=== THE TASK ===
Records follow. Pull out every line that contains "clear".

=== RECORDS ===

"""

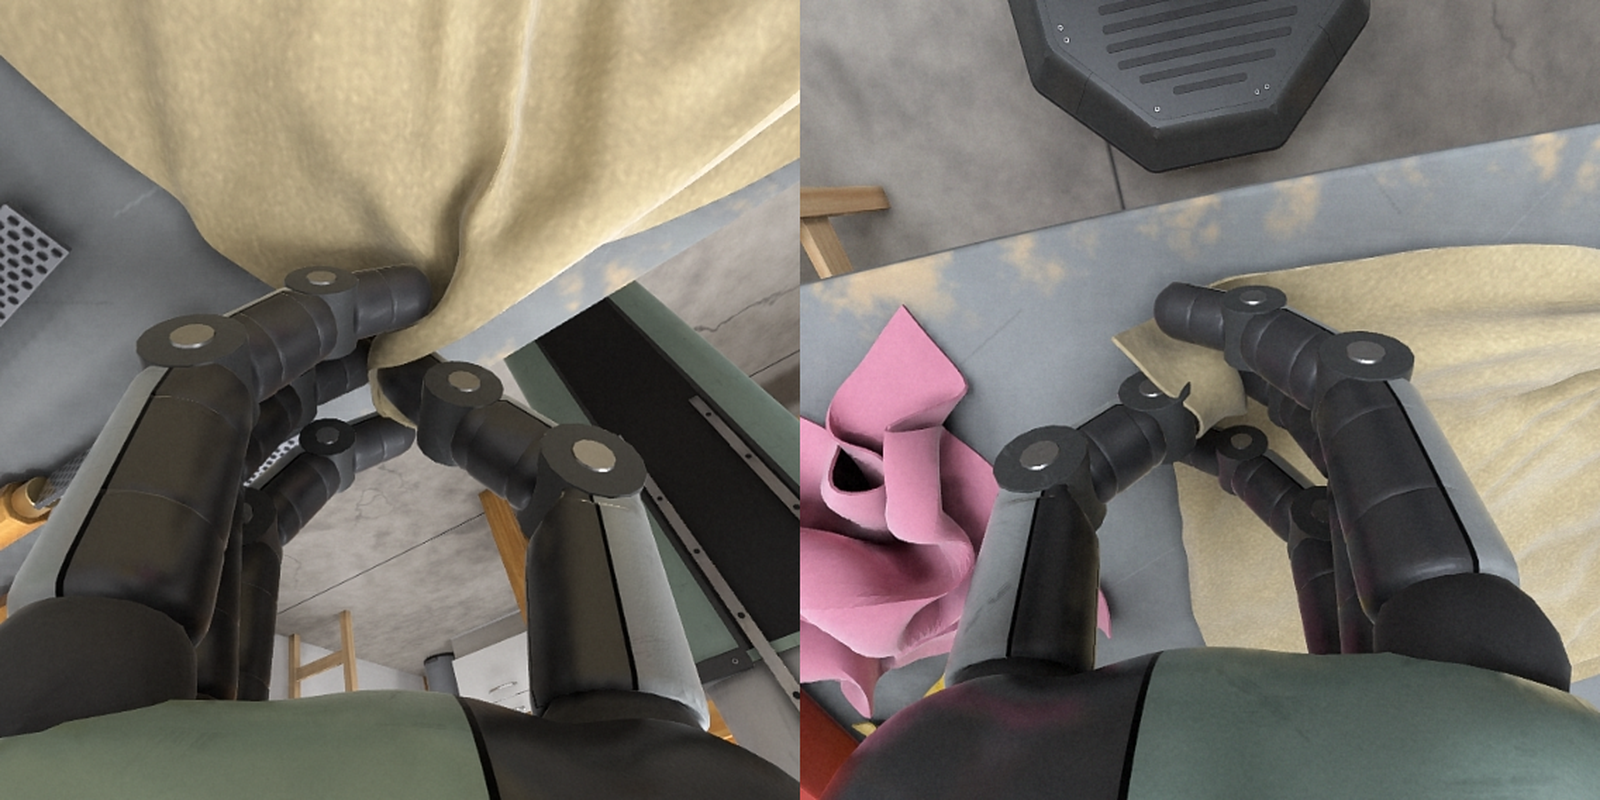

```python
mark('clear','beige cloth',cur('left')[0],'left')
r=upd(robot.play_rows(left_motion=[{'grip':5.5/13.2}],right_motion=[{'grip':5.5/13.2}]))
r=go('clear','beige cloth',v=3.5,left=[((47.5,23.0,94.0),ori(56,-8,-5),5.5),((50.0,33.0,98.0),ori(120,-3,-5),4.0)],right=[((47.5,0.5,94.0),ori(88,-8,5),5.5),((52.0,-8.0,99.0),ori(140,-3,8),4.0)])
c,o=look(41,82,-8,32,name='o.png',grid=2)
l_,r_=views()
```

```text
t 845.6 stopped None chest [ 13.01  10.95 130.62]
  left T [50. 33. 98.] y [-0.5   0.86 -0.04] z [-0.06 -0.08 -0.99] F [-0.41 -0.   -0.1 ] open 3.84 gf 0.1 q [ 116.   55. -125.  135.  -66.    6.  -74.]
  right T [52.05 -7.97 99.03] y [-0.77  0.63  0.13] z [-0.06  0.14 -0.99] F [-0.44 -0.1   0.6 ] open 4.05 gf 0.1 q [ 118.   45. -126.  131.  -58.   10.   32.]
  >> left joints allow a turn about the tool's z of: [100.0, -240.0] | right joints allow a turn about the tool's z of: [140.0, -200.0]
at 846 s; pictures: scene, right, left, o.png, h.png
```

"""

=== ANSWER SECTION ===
mark('clear','beige cloth',cur('left')[0],'left')
r=go('clear','beige cloth',v=3.5,left=[((47.5,23.0,94.0),ori(56,-8,-5),5.5),((50.0,33.0,98.0),ori(120,-3,-5),4.0)],right=[((47.5,0.5,94.0),ori(88,-8,5),5.5),((52.0,-8.0,99.0),ori(140,-3,8),4.0)])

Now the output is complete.